Suddenly, sleeping changes from a good practice to a horrible, horrible idea. Because of this hook, any process receiving keyboard input waits for SR to wake up from this sleep and process the message before jumping back to its own code and processing the input! This is exactly the reason SR limits typing speed to approximately 2 characters per second when minimized. Scary.

Fixes

How do we fix it? Of course, we could just remove the offending sleep call, but that would make SR spin needlessly when minimized. If there only was a way to sleep and wake up when SR needs to process the message…

…or is there?

Thankfully, there is – MsgWaitForMultipleObjects can do exactly what we need. We can even specify what specific messages we want to wake up on. Initially, I expected the game needs to wait for a QS_INPUT type of messages (that is, any input from mouse, keyboard or raw input), however this was not the case.

Recall what was said about the way this hook notifies the thread which installed the hook, though – it does so by sending a message, therefore we need to wake up if any message is sent to the thread. Thankfully we have QS_SENDMESSAGE to do just that!

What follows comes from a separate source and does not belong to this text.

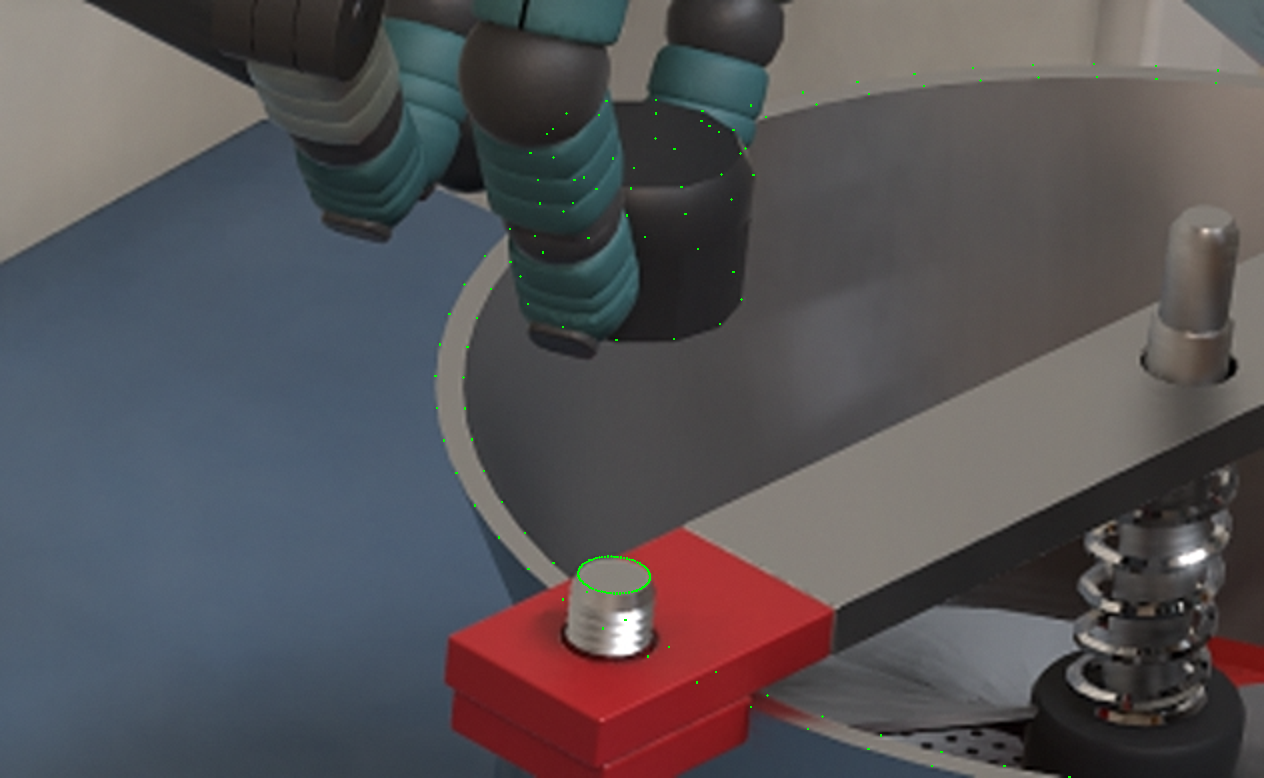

A simple replacement function injected instead of a stock sleep call does the trick wonderfully. This “message sleep” will sleep for dwMilliseconds (in our case, 500ms), unless a message is sent to the process – if that happens, it will wake up immediately.

void MsgSleep( DWORD dwMilliseconds )
{
  MsgWaitForMultipleObjects( 0, nullptr, FALSE, dwMilliseconds, QS_SENDMESSAGE );
}

I can now minimize the game and type full speed – success!

Appendix

An important thing to note is that in this case I concentrated purely on preventing an issue caused by using a keyboard input message hook. In reality, you would rather ask yourself a question – do you really, REALLY, REALLY need your application to install global message hooks? And if it does, do they really have to be in global scope and not just per thread?

You see, Saints Row: The Third did not need them.

My proposed fix is not present in the game patch (13 Oct edit) anymore – because, at a later point, I went back and checked if SR really needs those hooks. Turns out it does not, and removing them avoids any issues investigated above.

Finding fixes is a neat thing, but sometimes it’s even better to take a step back and look at the bigger picture. In this case, it paid off.

EDITS:
October 14, 2018: Rephrased a sentence to be more accurate.

  1. If you were ever to say “but running games as admin is totally safe and does no harm!” – well, that is one of (several) reasons why it may not be a good idea.